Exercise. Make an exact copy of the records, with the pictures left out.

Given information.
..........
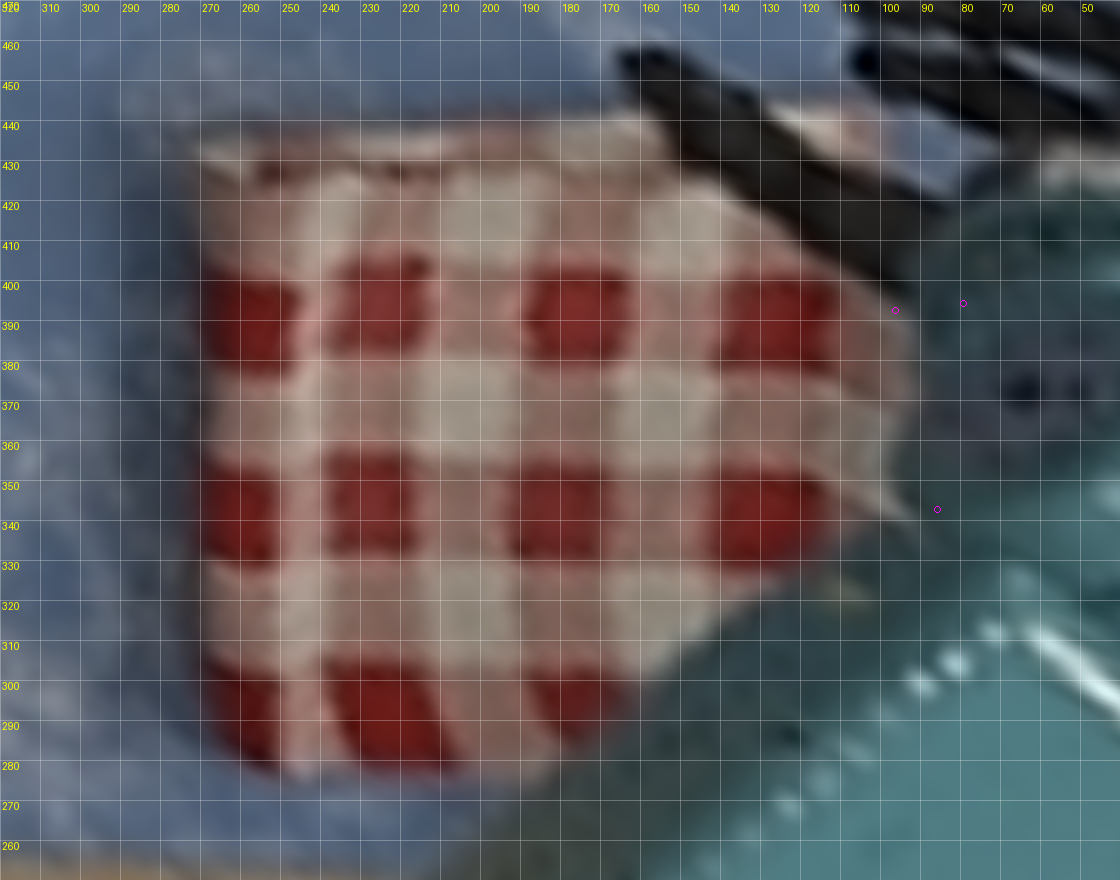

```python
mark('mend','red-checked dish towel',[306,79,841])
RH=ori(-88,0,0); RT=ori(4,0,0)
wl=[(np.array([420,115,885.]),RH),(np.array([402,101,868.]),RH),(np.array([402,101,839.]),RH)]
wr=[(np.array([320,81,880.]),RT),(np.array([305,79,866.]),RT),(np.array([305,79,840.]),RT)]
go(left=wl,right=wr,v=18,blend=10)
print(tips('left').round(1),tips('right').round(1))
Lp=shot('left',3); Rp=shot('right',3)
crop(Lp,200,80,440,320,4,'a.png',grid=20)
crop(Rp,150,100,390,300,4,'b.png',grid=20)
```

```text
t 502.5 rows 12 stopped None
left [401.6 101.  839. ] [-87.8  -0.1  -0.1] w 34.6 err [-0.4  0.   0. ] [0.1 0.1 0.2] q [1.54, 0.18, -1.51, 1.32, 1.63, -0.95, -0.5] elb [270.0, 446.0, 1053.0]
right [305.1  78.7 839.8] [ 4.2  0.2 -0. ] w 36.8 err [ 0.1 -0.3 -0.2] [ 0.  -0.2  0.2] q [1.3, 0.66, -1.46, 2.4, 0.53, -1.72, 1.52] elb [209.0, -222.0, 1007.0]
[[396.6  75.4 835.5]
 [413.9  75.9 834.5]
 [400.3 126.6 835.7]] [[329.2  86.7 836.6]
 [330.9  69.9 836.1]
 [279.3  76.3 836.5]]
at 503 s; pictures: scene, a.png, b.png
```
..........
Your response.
```python
mark('mend','red-checked dish towel',[306,79,841])
RH=ori(-88,0,0); RT=ori(4,0,0)
wl=[(np.array([420,115,885.]),RH),(np.array([402,101,868.]),RH),(np.array([402,101,839.]),RH)]
wr=[(np.array([320,81,880.]),RT),(np.array([305,79,866.]),RT),(np.array([305,79,840.]),RT)]
go(left=wl,right=wr,v=18,blend=10)
print(tips('left').round(1),tips('right').round(1))
Lp=shot('left',3); Rp=shot('right',3)
crop(Lp,200,80,440,320,4,'a.png',grid=20)
crop(Rp,150,100,390,300,4,'b.png',grid=20)
```

```text
t 502.5 rows 12 stopped None
left [401.6 101.  839. ] [-87.8  -0.1  -0.1] w 34.6 err [-0.4  0.   0. ] [0.1 0.1 0.2] q [1.54, 0.18, -1.51, 1.32, 1.63, -0.95, -0.5] elb [270.0, 446.0, 1053.0]
right [305.1  78.7 839.8] [ 4.2  0.2 -0. ] w 36.8 err [ 0.1 -0.3 -0.2] [ 0.  -0.2  0.2] q [1.3, 0.66, -1.46, 2.4, 0.53, -1.72, 1.52] elb [209.0, -222.0, 1007.0]
[[396.6  75.4 835.5]
 [413.9  75.9 834.5]
 [400.3 126.6 835.7]] [[329.2  86.7 836.6]
 [330.9  69.9 836.1]
 [279.3  76.3 836.5]]
at 503 s; pictures: scene, a.png, b.png
```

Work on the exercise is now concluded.